Durch den Einsatz zeitversetzter Videointerviews wollte die Deutsche Telekom ganz bewusst Vielfalt fördern, indem sie bereits in der Vorauswahl ihrer Kandidaten ganz gezielt auf vielfältige und unterschiedliche Methoden setzt, um besondere Kandidatenprofile nicht zu verpassen. Zeitversetzte Videointerviews sind hierfür eine besonders geeignete Methode. Bewerber können auf direktem Wege von ihrer Eignung für die Stelle oder das Programm überzeugen und scheitern nicht an formalen Hürden. Es sollte auf diese Weise ganz gezielt der Pool um die weniger „stromlinienförmigen“ Lebensläufe erweitert werden.

Worin hat sich vor allem der Erfolg des Projektes gezeigt?
Besonders deutlich wurde der Nutzen zeitversetzter Videointerviews am Rekrutierungsergebnis: In einer ersten Evaluierung des Projekts wurde deutlich, dass 20 Prozent der im Assessment Center erfolgreichen Bewerber anhand der Lebenslaufanalyse nur als B-Bewerber klassifiziert worden waren. Diese wären dem Unternehmen unter Umständen verloren gegangen. Die Deutsche Telekom erhöhte die Sicherheit, keine Talente aus Versehen im Prozess zu verlieren. Da der gesamte Auswahlprozess überdies fair im Hinblick auf Geschlecht und internationalen Background der Bewerber verlief, erfüllt das Unternehmen höchste Ansprüche an ein faires Recruiting im anspruchsvollen Diversity Kontext.

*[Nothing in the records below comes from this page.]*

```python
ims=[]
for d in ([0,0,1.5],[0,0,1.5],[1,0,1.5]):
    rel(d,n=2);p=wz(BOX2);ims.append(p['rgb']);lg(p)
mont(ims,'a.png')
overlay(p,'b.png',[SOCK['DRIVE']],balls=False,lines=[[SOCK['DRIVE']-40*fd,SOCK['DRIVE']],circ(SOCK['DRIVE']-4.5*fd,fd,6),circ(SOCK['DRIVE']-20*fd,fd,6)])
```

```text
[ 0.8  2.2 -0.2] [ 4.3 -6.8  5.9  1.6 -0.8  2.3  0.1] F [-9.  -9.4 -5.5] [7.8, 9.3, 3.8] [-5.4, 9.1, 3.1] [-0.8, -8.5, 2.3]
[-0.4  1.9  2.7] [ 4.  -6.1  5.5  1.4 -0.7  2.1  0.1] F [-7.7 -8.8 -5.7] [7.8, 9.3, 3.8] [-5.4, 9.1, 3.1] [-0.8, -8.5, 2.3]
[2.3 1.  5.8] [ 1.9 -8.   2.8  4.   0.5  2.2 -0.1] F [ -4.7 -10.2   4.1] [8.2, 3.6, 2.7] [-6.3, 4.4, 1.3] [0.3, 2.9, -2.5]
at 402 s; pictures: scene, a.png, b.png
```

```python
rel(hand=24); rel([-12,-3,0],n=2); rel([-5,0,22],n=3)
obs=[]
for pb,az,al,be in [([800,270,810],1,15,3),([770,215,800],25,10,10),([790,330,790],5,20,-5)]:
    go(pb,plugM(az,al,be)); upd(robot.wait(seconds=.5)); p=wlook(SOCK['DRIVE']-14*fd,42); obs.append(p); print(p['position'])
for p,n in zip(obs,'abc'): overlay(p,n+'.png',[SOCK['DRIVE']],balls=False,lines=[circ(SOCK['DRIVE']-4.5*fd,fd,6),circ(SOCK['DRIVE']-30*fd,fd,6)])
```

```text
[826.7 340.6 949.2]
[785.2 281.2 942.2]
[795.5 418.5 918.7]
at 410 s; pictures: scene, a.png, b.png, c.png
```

Zudem konnte sich die Deutsche Telekom durch den Einsatz der interview suite als moderner und innovativer Arbeitgeber bei ihren Bewerbern präsentieren und unterstrich die Positionierung des Telekommunikationskonzerns als Innovator und visionärer Global Player. In einem effizienten Prozess hat der Konzern zudem vielfältige internationale Talente entdeckt, die Vision und Unternehmenskultur des Konzerns teilen.